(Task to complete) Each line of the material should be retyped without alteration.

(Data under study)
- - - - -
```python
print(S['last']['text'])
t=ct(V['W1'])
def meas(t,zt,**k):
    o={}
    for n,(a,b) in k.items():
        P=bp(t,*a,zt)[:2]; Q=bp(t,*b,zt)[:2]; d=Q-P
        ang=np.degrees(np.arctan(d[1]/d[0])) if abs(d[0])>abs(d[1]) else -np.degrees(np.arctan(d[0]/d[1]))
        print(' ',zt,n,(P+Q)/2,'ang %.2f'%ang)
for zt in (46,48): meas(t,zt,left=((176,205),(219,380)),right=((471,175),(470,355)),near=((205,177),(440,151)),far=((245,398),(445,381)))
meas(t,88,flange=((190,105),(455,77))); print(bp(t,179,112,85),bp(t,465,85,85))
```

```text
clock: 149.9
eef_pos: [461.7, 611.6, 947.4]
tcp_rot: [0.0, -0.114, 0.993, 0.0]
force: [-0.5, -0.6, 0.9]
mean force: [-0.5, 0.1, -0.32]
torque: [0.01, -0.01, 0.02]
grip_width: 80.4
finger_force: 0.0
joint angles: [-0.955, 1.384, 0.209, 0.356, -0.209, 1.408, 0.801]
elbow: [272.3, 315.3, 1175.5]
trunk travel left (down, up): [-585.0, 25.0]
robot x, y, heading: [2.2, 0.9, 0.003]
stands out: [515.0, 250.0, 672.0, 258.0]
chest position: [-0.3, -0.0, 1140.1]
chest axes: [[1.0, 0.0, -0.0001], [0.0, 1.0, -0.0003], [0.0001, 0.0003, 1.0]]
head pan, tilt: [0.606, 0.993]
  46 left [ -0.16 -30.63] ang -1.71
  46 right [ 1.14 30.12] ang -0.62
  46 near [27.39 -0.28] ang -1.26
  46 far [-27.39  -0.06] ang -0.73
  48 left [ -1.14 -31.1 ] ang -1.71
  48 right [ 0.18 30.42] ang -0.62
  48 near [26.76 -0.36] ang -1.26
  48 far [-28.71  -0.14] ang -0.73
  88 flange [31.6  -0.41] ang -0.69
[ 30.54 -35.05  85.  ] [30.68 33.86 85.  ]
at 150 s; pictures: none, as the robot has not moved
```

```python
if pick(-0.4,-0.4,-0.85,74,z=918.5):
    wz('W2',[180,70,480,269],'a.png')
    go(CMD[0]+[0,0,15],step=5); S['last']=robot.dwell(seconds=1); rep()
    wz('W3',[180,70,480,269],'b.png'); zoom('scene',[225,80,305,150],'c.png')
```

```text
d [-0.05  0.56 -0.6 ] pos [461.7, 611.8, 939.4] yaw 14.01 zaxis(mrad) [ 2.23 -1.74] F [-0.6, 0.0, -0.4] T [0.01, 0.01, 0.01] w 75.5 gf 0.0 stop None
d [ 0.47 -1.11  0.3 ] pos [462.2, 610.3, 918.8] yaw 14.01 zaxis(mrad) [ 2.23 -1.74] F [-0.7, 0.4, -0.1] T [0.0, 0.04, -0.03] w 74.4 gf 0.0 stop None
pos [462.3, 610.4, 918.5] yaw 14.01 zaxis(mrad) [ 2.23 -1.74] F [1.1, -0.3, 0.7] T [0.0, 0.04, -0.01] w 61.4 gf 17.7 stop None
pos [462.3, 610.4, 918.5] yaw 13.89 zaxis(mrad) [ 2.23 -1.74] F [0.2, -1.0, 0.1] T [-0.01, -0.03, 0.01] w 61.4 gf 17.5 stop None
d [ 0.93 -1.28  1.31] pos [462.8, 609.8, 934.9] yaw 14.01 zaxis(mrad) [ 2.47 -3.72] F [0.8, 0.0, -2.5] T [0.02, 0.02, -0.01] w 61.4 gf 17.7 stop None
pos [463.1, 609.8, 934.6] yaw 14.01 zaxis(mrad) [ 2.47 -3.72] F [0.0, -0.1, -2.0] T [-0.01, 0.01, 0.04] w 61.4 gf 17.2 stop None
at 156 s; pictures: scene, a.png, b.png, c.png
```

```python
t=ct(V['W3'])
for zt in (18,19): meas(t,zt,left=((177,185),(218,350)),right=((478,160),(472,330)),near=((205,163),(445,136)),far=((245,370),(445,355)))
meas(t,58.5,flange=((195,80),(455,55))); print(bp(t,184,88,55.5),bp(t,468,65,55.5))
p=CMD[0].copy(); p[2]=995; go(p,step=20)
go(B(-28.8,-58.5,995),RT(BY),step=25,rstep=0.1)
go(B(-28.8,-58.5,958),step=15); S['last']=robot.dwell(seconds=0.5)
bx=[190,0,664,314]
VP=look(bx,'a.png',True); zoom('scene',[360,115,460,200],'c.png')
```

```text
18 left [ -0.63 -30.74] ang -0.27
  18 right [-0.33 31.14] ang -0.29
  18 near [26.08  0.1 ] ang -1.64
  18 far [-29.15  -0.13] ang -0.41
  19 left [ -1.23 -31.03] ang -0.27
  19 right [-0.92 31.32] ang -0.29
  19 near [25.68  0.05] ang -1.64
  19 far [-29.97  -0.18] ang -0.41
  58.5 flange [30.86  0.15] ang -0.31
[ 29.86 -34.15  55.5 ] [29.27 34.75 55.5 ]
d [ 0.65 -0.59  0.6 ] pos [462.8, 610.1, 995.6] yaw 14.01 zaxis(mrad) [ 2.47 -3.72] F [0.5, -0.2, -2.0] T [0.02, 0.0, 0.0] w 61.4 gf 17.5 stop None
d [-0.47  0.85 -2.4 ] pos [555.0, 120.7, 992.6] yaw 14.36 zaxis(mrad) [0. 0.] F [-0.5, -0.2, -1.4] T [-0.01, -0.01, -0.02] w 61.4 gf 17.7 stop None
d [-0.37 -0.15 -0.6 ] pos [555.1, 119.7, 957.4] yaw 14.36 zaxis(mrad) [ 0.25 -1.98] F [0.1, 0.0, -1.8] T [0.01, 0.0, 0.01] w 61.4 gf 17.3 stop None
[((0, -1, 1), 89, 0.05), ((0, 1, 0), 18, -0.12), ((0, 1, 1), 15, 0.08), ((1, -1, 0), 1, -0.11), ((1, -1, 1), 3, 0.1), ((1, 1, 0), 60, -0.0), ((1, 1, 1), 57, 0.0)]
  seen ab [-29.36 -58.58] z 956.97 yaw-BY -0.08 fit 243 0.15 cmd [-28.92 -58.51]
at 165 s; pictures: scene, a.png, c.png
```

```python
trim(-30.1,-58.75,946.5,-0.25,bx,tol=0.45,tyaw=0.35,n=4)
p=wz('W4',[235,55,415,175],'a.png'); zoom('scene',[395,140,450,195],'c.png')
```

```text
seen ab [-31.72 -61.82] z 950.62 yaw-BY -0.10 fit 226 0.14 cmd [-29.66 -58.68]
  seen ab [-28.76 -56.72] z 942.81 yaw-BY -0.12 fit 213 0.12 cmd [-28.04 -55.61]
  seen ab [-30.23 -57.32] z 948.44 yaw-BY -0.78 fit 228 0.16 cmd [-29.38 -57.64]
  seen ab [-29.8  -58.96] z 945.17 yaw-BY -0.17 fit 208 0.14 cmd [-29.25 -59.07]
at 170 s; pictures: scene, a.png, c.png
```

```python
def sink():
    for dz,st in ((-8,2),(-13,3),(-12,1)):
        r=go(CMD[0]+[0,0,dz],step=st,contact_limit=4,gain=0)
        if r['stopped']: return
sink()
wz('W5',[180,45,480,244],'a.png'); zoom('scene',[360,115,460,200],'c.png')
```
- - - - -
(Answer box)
```python
print(S['last']['text'])
t=ct(V['W1'])
def meas(t,zt,**k):
    o={}
    for n,(a,b) in k.items():
        P=bp(t,*a,zt)[:2]; Q=bp(t,*b,zt)[:2]; d=Q-P
        ang=np.degrees(np.arctan(d[1]/d[0])) if abs(d[0])>abs(d[1]) else -np.degrees(np.arctan(d[0]/d[1]))
        print(' ',zt,n,(P+Q)/2,'ang %.2f'%ang)
for zt in (46,48): meas(t,zt,left=((176,205),(219,380)),right=((471,175),(470,355)),near=((205,177),(440,151)),far=((245,398),(445,381)))
meas(t,88,flange=((190,105),(455,77))); print(bp(t,179,112,85),bp(t,465,85,85))
```

```text
clock: 149.9
eef_pos: [461.7, 611.6, 947.4]
tcp_rot: [0.0, -0.114, 0.993, 0.0]
force: [-0.5, -0.6, 0.9]
mean force: [-0.5, 0.1, -0.32]
torque: [0.01, -0.01, 0.02]
grip_width: 80.4
finger_force: 0.0
joint angles: [-0.955, 1.384, 0.209, 0.356, -0.209, 1.408, 0.801]
elbow: [272.3, 315.3, 1175.5]
trunk travel left (down, up): [-585.0, 25.0]
robot x, y, heading: [2.2, 0.9, 0.003]
stands out: [515.0, 250.0, 672.0, 258.0]
chest position: [-0.3, -0.0, 1140.1]
chest axes: [[1.0, 0.0, -0.0001], [0.0, 1.0, -0.0003], [0.0001, 0.0003, 1.0]]
head pan, tilt: [0.606, 0.993]
  46 left [ -0.16 -30.63] ang -1.71
  46 right [ 1.14 30.12] ang -0.62
  46 near [27.39 -0.28] ang -1.26
  46 far [-27.39  -0.06] ang -0.73
  48 left [ -1.14 -31.1 ] ang -1.71
  48 right [ 0.18 30.42] ang -0.62
  48 near [26.76 -0.36] ang -1.26
  48 far [-28.71  -0.14] ang -0.73
  88 flange [31.6  -0.41] ang -0.69
[ 30.54 -35.05  85.  ] [30.68 33.86 85.  ]
at 150 s; pictures: none, as the robot has not moved
```

```python
if pick(-0.4,-0.4,-0.85,74,z=918.5):
    wz('W2',[180,70,480,269],'a.png')
    go(CMD[0]+[0,0,15],step=5); S['last']=robot.dwell(seconds=1); rep()
    wz('W3',[180,70,480,269],'b.png'); zoom('scene',[225,80,305,150],'c.png')
```

```text
d [-0.05  0.56 -0.6 ] pos [461.7, 611.8, 939.4] yaw 14.01 zaxis(mrad) [ 2.23 -1.74] F [-0.6, 0.0, -0.4] T [0.01, 0.01, 0.01] w 75.5 gf 0.0 stop None
d [ 0.47 -1.11  0.3 ] pos [462.2, 610.3, 918.8] yaw 14.01 zaxis(mrad) [ 2.23 -1.74] F [-0.7, 0.4, -0.1] T [0.0, 0.04, -0.03] w 74.4 gf 0.0 stop None
pos [462.3, 610.4, 918.5] yaw 14.01 zaxis(mrad) [ 2.23 -1.74] F [1.1, -0.3, 0.7] T [0.0, 0.04, -0.01] w 61.4 gf 17.7 stop None
pos [462.3, 610.4, 918.5] yaw 13.89 zaxis(mrad) [ 2.23 -1.74] F [0.2, -1.0, 0.1] T [-0.01, -0.03, 0.01] w 61.4 gf 17.5 stop None
d [ 0.93 -1.28  1.31] pos [462.8, 609.8, 934.9] yaw 14.01 zaxis(mrad) [ 2.47 -3.72] F [0.8, 0.0, -2.5] T [0.02, 0.02, -0.01] w 61.4 gf 17.7 stop None
pos [463.1, 609.8, 934.6] yaw 14.01 zaxis(mrad) [ 2.47 -3.72] F [0.0, -0.1, -2.0] T [-0.01, 0.01, 0.04] w 61.4 gf 17.2 stop None
at 156 s; pictures: scene, a.png, b.png, c.png
```

```python
t=ct(V['W3'])
for zt in (18,19): meas(t,zt,left=((177,185),(218,350)),right=((478,160),(472,330)),near=((205,163),(445,136)),far=((245,370),(445,355)))
meas(t,58.5,flange=((195,80),(455,55))); print(bp(t,184,88,55.5),bp(t,468,65,55.5))
p=CMD[0].copy(); p[2]=995; go(p,step=20)
go(B(-28.8,-58.5,995),RT(BY),step=25,rstep=0.1)
go(B(-28.8,-58.5,958),step=15); S['last']=robot.dwell(seconds=0.5)
bx=[190,0,664,314]
VP=look(bx,'a.png',True); zoom('scene',[360,115,460,200],'c.png')
```

```text
18 left [ -0.63 -30.74] ang -0.27
  18 right [-0.33 31.14] ang -0.29
  18 near [26.08  0.1 ] ang -1.64
  18 far [-29.15  -0.13] ang -0.41
  19 left [ -1.23 -31.03] ang -0.27
  19 right [-0.92 31.32] ang -0.29
  19 near [25.68  0.05] ang -1.64
  19 far [-29.97  -0.18] ang -0.41
  58.5 flange [30.86  0.15] ang -0.31
[ 29.86 -34.15  55.5 ] [29.27 34.75 55.5 ]
d [ 0.65 -0.59  0.6 ] pos [462.8, 610.1, 995.6] yaw 14.01 zaxis(mrad) [ 2.47 -3.72] F [0.5, -0.2, -2.0] T [0.02, 0.0, 0.0] w 61.4 gf 17.5 stop None
d [-0.47  0.85 -2.4 ] pos [555.0, 120.7, 992.6] yaw 14.36 zaxis(mrad) [0. 0.] F [-0.5, -0.2, -1.4] T [-0.01, -0.01, -0.02] w 61.4 gf 17.7 stop None
d [-0.37 -0.15 -0.6 ] pos [555.1, 119.7, 957.4] yaw 14.36 zaxis(mrad) [ 0.25 -1.98] F [0.1, 0.0, -1.8] T [0.01, 0.0, 0.01] w 61.4 gf 17.3 stop None
[((0, -1, 1), 89, 0.05), ((0, 1, 0), 18, -0.12), ((0, 1, 1), 15, 0.08), ((1, -1, 0), 1, -0.11), ((1, -1, 1), 3, 0.1), ((1, 1, 0), 60, -0.0), ((1, 1, 1), 57, 0.0)]
  seen ab [-29.36 -58.58] z 956.97 yaw-BY -0.08 fit 243 0.15 cmd [-28.92 -58.51]
at 165 s; pictures: scene, a.png, c.png
```

```python
trim(-30.1,-58.75,946.5,-0.25,bx,tol=0.45,tyaw=0.35,n=4)
p=wz('W4',[235,55,415,175],'a.png'); zoom('scene',[395,140,450,195],'c.png')
```

```text
seen ab [-31.72 -61.82] z 950.62 yaw-BY -0.10 fit 226 0.14 cmd [-29.66 -58.68]
  seen ab [-28.76 -56.72] z 942.81 yaw-BY -0.12 fit 213 0.12 cmd [-28.04 -55.61]
  seen ab [-30.23 -57.32] z 948.44 yaw-BY -0.78 fit 228 0.16 cmd [-29.38 -57.64]
  seen ab [-29.8  -58.96] z 945.17 yaw-BY -0.17 fit 208 0.14 cmd [-29.25 -59.07]
at 170 s; pictures: scene, a.png, c.png
```

```python
def sink():
    for dz,st in ((-8,2),(-13,3),(-12,1)):
        r=go(CMD[0]+[0,0,dz],step=st,contact_limit=4,gain=0)
        if r['stopped']: return
sink()
wz('W5',[180,45,480,244],'a.png'); zoom('scene',[360,115,460,200],'c.png')
```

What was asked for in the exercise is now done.